Seit drei Jahrzehnten prägt Amgen den österreichischen Gesundheitsmarkt – nicht nur durch bahnbrechende Therapien in der Onkologie, bei Herz-Kreislauf-Erkrankungen, Osteoporose oder seltenen Krankheiten, sondern auch durch eine Unternehmenskultur, die auf Vertrauen, Eigenverantwortung und Entwicklung setzt. Eine, die diesen Weg aktiv mitgestaltet, ist Gabriele Hartl, Business Unit Director General Medicines. Im Interview spricht sie über Wendepunkte ihrer Karriere, was sie jungen Talenten heute mitgeben möchte – und warum Mut und Mentoring oft mehr bewirken als Perfektion und Planung.
Was war ihr persönlicher Game Changing Moment?
Der Moment, in dem ich aufgehört habe, auf perfekte Voraussetzungen zu warten und still und leise exzellente Arbeit zu leisten, in der Hoffnung, es wird bemerkt und entsprechend honoriert. Stattdessen habe ich oft einfach losgelegt, Verantwortung übernommen, auch wenn nicht alles zu 100 Prozent klar war und viel Mut gezeigt. Dieses Mindset hat mir Türen geöffnet, die ich sonst vielleicht nie geöffnet hätte.

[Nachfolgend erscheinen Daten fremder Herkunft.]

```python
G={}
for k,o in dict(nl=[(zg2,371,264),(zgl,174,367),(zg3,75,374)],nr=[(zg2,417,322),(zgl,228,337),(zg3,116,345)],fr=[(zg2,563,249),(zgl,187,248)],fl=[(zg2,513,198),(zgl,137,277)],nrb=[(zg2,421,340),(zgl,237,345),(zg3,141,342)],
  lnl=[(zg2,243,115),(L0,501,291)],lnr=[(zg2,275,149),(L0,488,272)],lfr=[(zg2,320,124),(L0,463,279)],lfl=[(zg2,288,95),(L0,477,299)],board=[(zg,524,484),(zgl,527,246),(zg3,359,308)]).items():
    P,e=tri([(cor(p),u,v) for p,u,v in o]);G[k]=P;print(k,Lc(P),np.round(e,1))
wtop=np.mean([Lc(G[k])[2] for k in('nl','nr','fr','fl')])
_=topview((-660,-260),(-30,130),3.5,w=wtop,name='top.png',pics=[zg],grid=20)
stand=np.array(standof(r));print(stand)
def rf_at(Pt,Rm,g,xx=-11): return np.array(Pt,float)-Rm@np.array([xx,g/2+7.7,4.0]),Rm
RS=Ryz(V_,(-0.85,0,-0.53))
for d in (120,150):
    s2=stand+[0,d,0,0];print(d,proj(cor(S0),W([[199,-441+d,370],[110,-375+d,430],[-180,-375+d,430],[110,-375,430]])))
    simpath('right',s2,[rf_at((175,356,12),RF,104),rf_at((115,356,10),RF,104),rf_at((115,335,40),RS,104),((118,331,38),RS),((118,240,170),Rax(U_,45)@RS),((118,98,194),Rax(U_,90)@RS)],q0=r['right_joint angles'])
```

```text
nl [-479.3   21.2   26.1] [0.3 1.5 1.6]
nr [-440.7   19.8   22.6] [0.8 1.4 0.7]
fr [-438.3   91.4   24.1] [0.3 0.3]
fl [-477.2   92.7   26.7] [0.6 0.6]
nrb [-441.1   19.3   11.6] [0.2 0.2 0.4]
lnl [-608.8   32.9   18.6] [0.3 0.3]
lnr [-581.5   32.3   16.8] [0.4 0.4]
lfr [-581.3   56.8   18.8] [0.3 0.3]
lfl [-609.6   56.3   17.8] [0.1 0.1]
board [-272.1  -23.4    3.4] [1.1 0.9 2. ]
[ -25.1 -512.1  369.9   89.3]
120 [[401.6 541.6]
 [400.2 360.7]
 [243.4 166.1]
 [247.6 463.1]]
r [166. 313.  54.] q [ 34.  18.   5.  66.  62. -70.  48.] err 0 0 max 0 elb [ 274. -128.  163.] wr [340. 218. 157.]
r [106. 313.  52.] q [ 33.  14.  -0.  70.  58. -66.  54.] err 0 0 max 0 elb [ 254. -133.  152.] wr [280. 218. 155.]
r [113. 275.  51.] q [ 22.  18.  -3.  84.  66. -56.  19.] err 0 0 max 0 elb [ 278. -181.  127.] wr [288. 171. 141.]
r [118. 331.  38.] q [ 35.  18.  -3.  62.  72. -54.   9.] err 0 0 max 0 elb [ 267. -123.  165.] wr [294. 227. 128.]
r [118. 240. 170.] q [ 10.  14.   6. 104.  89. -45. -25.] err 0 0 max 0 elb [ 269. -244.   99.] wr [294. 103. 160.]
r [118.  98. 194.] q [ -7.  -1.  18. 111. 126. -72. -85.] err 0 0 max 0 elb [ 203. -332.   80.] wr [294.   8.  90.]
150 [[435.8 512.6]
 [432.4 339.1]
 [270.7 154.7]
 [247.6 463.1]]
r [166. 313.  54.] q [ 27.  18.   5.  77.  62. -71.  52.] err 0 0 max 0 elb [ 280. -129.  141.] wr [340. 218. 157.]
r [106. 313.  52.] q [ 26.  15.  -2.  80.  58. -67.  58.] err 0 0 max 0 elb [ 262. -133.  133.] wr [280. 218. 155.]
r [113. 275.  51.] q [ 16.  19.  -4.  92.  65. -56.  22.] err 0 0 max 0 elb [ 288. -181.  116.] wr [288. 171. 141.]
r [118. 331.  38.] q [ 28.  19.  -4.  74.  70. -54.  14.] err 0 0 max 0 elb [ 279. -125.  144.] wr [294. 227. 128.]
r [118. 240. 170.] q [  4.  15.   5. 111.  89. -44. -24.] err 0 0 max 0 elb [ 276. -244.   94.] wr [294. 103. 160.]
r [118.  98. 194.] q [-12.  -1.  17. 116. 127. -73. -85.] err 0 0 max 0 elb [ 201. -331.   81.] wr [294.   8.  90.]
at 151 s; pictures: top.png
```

Was hätten Sie zu Beginn der Karriere gebraucht, was damals noch nicht vorhanden war, aber heute verfügbar ist?
Ich hätte mir frühzeitig Zugang zu strukturierten Entwicklungsangeboten gewünscht – Programme, die nicht nur fachliche, sondern auch persönliche Entwicklung fördern. Ebenso wertvoll ist ein regelmäßiger Austausch auf Augenhöhe mit Kolleg:innen aus anderen Bereichen der Industrie. Und ganz entscheidend: Mentoring – nicht nur durch erfolgreiche Frauen, sondern auch durch Männer, die aktiv fördern und Türen öffnen. Heute ist all das oft institutionalisiert und nichts Exotisches mehr.
Was hatte den größten Impact auf Ihre Laufbahn?
Einerseits Mentor:innen, die an mich geglaubt haben – auch in Momenten, in denen ich selbst gezweifelt habe. Und meine Bereitschaft, Feedback nicht nur anzunehmen, sondern aktiv einzufordern – was manchmal schmerzhaft und unangenehm ist, aber die beste Möglichkeit, sich weiterzuentwickeln.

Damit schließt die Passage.